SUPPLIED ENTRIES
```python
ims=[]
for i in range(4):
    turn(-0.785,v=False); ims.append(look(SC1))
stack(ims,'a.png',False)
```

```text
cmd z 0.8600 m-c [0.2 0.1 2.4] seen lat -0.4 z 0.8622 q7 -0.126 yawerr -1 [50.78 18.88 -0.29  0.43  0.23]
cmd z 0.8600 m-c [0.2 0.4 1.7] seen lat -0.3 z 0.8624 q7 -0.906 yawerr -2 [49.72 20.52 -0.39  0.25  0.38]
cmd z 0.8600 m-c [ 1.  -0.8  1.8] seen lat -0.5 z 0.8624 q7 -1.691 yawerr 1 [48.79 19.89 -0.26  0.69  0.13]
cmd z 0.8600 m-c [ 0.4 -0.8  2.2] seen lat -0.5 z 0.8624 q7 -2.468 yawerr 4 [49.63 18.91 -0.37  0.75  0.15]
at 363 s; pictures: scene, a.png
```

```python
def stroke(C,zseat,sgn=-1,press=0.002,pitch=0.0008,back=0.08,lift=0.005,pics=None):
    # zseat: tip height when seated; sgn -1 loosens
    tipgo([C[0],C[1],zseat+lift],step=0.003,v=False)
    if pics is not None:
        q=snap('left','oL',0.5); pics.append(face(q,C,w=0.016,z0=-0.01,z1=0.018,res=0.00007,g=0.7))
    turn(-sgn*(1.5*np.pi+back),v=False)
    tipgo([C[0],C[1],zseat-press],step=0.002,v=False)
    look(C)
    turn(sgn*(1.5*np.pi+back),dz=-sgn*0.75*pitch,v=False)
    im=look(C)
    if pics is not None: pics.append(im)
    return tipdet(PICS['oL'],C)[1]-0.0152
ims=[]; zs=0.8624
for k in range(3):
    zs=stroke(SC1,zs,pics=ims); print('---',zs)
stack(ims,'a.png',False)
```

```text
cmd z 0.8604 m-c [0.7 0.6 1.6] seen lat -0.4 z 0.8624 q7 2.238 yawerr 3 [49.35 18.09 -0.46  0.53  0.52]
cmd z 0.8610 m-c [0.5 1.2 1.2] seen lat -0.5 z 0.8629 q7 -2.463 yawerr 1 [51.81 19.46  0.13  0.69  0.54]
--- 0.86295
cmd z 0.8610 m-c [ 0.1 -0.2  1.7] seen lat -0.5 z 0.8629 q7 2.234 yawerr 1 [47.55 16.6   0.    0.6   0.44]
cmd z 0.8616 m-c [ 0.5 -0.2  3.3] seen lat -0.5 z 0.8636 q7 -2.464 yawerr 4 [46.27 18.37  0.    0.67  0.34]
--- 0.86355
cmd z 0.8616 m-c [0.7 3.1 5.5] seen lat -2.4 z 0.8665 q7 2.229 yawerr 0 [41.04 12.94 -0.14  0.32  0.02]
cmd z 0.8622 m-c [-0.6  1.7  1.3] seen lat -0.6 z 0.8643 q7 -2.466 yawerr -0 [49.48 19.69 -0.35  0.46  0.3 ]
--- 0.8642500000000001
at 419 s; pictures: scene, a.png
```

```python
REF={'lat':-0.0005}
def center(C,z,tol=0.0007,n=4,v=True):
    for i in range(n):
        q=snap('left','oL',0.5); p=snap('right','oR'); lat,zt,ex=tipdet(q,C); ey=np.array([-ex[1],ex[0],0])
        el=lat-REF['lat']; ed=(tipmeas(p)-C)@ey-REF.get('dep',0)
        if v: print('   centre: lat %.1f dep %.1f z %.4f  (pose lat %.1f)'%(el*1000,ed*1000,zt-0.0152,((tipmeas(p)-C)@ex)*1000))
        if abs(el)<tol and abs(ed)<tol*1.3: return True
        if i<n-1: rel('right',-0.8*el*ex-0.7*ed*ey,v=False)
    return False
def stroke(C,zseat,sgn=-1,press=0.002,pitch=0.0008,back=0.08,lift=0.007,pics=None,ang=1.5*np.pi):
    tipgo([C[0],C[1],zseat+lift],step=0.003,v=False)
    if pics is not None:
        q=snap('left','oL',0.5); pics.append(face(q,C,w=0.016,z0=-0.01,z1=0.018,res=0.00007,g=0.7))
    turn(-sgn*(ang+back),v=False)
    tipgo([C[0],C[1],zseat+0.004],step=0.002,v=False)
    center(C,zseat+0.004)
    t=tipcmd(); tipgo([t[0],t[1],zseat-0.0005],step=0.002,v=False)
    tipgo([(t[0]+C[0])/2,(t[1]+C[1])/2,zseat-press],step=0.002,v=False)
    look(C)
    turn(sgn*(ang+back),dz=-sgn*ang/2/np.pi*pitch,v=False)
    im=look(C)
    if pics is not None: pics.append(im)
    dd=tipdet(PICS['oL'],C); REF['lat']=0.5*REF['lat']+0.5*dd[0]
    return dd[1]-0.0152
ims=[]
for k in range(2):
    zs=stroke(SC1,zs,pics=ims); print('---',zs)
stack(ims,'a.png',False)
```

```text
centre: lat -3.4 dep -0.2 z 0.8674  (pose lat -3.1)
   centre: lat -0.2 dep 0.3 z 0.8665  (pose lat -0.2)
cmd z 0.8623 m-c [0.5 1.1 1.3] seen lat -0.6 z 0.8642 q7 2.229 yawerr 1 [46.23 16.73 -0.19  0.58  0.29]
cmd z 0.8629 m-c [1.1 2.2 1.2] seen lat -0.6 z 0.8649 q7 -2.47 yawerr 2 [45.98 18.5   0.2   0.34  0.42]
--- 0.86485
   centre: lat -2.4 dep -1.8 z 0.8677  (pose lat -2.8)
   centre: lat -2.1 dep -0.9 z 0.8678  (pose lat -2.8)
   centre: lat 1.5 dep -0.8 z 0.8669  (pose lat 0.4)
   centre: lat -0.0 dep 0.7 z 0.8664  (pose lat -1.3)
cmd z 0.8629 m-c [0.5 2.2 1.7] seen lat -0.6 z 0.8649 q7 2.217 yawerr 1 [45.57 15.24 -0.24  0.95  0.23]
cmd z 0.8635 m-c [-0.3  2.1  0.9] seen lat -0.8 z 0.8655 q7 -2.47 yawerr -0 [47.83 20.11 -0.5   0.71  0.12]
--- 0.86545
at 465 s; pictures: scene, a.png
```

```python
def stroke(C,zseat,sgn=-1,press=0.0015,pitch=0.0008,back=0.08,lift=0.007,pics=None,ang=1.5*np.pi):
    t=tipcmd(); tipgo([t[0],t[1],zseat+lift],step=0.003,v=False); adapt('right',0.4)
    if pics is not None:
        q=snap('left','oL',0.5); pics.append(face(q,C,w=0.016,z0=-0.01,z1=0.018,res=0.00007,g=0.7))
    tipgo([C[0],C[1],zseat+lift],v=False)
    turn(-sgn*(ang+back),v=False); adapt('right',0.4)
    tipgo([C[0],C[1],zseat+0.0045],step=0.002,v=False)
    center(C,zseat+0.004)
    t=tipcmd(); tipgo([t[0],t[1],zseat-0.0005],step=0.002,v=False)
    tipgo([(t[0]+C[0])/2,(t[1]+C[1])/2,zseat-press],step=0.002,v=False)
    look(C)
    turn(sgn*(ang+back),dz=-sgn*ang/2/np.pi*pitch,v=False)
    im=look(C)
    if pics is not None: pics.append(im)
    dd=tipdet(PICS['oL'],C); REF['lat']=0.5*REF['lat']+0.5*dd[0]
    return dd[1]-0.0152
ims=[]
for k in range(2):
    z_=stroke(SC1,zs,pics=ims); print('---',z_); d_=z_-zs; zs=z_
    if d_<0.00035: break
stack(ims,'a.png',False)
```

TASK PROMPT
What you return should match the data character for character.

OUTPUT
```python
ims=[]
for i in range(4):
    turn(-0.785,v=False); ims.append(look(SC1))
stack(ims,'a.png',False)
```

```text
cmd z 0.8600 m-c [0.2 0.1 2.4] seen lat -0.4 z 0.8622 q7 -0.126 yawerr -1 [50.78 18.88 -0.29  0.43  0.23]
cmd z 0.8600 m-c [0.2 0.4 1.7] seen lat -0.3 z 0.8624 q7 -0.906 yawerr -2 [49.72 20.52 -0.39  0.25  0.38]
cmd z 0.8600 m-c [ 1.  -0.8  1.8] seen lat -0.5 z 0.8624 q7 -1.691 yawerr 1 [48.79 19.89 -0.26  0.69  0.13]
cmd z 0.8600 m-c [ 0.4 -0.8  2.2] seen lat -0.5 z 0.8624 q7 -2.468 yawerr 4 [49.63 18.91 -0.37  0.75  0.15]
at 363 s; pictures: scene, a.png
```

```python
def stroke(C,zseat,sgn=-1,press=0.002,pitch=0.0008,back=0.08,lift=0.005,pics=None):
    # zseat: tip height when seated; sgn -1 loosens
    tipgo([C[0],C[1],zseat+lift],step=0.003,v=False)
    if pics is not None:
        q=snap('left','oL',0.5); pics.append(face(q,C,w=0.016,z0=-0.01,z1=0.018,res=0.00007,g=0.7))
    turn(-sgn*(1.5*np.pi+back),v=False)
    tipgo([C[0],C[1],zseat-press],step=0.002,v=False)
    look(C)
    turn(sgn*(1.5*np.pi+back),dz=-sgn*0.75*pitch,v=False)
    im=look(C)
    if pics is not None: pics.append(im)
    return tipdet(PICS['oL'],C)[1]-0.0152
ims=[]; zs=0.8624
for k in range(3):
    zs=stroke(SC1,zs,pics=ims); print('---',zs)
stack(ims,'a.png',False)
```

```text
cmd z 0.8604 m-c [0.7 0.6 1.6] seen lat -0.4 z 0.8624 q7 2.238 yawerr 3 [49.35 18.09 -0.46  0.53  0.52]
cmd z 0.8610 m-c [0.5 1.2 1.2] seen lat -0.5 z 0.8629 q7 -2.463 yawerr 1 [51.81 19.46  0.13  0.69  0.54]
--- 0.86295
cmd z 0.8610 m-c [ 0.1 -0.2  1.7] seen lat -0.5 z 0.8629 q7 2.234 yawerr 1 [47.55 16.6   0.    0.6   0.44]
cmd z 0.8616 m-c [ 0.5 -0.2  3.3] seen lat -0.5 z 0.8636 q7 -2.464 yawerr 4 [46.27 18.37  0.    0.67  0.34]
--- 0.86355
cmd z 0.8616 m-c [0.7 3.1 5.5] seen lat -2.4 z 0.8665 q7 2.229 yawerr 0 [41.04 12.94 -0.14  0.32  0.02]
cmd z 0.8622 m-c [-0.6  1.7  1.3] seen lat -0.6 z 0.8643 q7 -2.466 yawerr -0 [49.48 19.69 -0.35  0.46  0.3 ]
--- 0.8642500000000001
at 419 s; pictures: scene, a.png
```

```python
REF={'lat':-0.0005}
def center(C,z,tol=0.0007,n=4,v=True):
    for i in range(n):
        q=snap('left','oL',0.5); p=snap('right','oR'); lat,zt,ex=tipdet(q,C); ey=np.array([-ex[1],ex[0],0])
        el=lat-REF['lat']; ed=(tipmeas(p)-C)@ey-REF.get('dep',0)
        if v: print('   centre: lat %.1f dep %.1f z %.4f  (pose lat %.1f)'%(el*1000,ed*1000,zt-0.0152,((tipmeas(p)-C)@ex)*1000))
        if abs(el)<tol and abs(ed)<tol*1.3: return True
        if i<n-1: rel('right',-0.8*el*ex-0.7*ed*ey,v=False)
    return False
def stroke(C,zseat,sgn=-1,press=0.002,pitch=0.0008,back=0.08,lift=0.007,pics=None,ang=1.5*np.pi):
    tipgo([C[0],C[1],zseat+lift],step=0.003,v=False)
    if pics is not None:
        q=snap('left','oL',0.5); pics.append(face(q,C,w=0.016,z0=-0.01,z1=0.018,res=0.00007,g=0.7))
    turn(-sgn*(ang+back),v=False)
    tipgo([C[0],C[1],zseat+0.004],step=0.002,v=False)
    center(C,zseat+0.004)
    t=tipcmd(); tipgo([t[0],t[1],zseat-0.0005],step=0.002,v=False)
    tipgo([(t[0]+C[0])/2,(t[1]+C[1])/2,zseat-press],step=0.002,v=False)
    look(C)
    turn(sgn*(ang+back),dz=-sgn*ang/2/np.pi*pitch,v=False)
    im=look(C)
    if pics is not None: pics.append(im)
    dd=tipdet(PICS['oL'],C); REF['lat']=0.5*REF['lat']+0.5*dd[0]
    return dd[1]-0.0152
ims=[]
for k in range(2):
    zs=stroke(SC1,zs,pics=ims); print('---',zs)
stack(ims,'a.png',False)
```

```text
centre: lat -3.4 dep -0.2 z 0.8674  (pose lat -3.1)
   centre: lat -0.2 dep 0.3 z 0.8665  (pose lat -0.2)
cmd z 0.8623 m-c [0.5 1.1 1.3] seen lat -0.6 z 0.8642 q7 2.229 yawerr 1 [46.23 16.73 -0.19  0.58  0.29]
cmd z 0.8629 m-c [1.1 2.2 1.2] seen lat -0.6 z 0.8649 q7 -2.47 yawerr 2 [45.98 18.5   0.2   0.34  0.42]
--- 0.86485
   centre: lat -2.4 dep -1.8 z 0.8677  (pose lat -2.8)
   centre: lat -2.1 dep -0.9 z 0.8678  (pose lat -2.8)
   centre: lat 1.5 dep -0.8 z 0.8669  (pose lat 0.4)
   centre: lat -0.0 dep 0.7 z 0.8664  (pose lat -1.3)
cmd z 0.8629 m-c [0.5 2.2 1.7] seen lat -0.6 z 0.8649 q7 2.217 yawerr 1 [45.57 15.24 -0.24  0.95  0.23]
cmd z 0.8635 m-c [-0.3  2.1  0.9] seen lat -0.8 z 0.8655 q7 -2.47 yawerr -0 [47.83 20.11 -0.5   0.71  0.12]
--- 0.86545
at 465 s; pictures: scene, a.png
```

```python
def stroke(C,zseat,sgn=-1,press=0.0015,pitch=0.0008,back=0.08,lift=0.007,pics=None,ang=1.5*np.pi):
    t=tipcmd(); tipgo([t[0],t[1],zseat+lift],step=0.003,v=False); adapt('right',0.4)
    if pics is not None:
        q=snap('left','oL',0.5); pics.append(face(q,C,w=0.016,z0=-0.01,z1=0.018,res=0.00007,g=0.7))
    tipgo([C[0],C[1],zseat+lift],v=False)
    turn(-sgn*(ang+back),v=False); adapt('right',0.4)
    tipgo([C[0],C[1],zseat+0.0045],step=0.002,v=False)
    center(C,zseat+0.004)
    t=tipcmd(); tipgo([t[0],t[1],zseat-0.0005],step=0.002,v=False)
    tipgo([(t[0]+C[0])/2,(t[1]+C[1])/2,zseat-press],step=0.002,v=False)
    look(C)
    turn(sgn*(ang+back),dz=-sgn*ang/2/np.pi*pitch,v=False)
    im=look(C)
    if pics is not None: pics.append(im)
    dd=tipdet(PICS['oL'],C); REF['lat']=0.5*REF['lat']+0.5*dd[0]
    return dd[1]-0.0152
ims=[]
for k in range(2):
    z_=stroke(SC1,zs,pics=ims); print('---',z_); d_=z_-zs; zs=z_
    if d_<0.00035: break
stack(ims,'a.png',False)
```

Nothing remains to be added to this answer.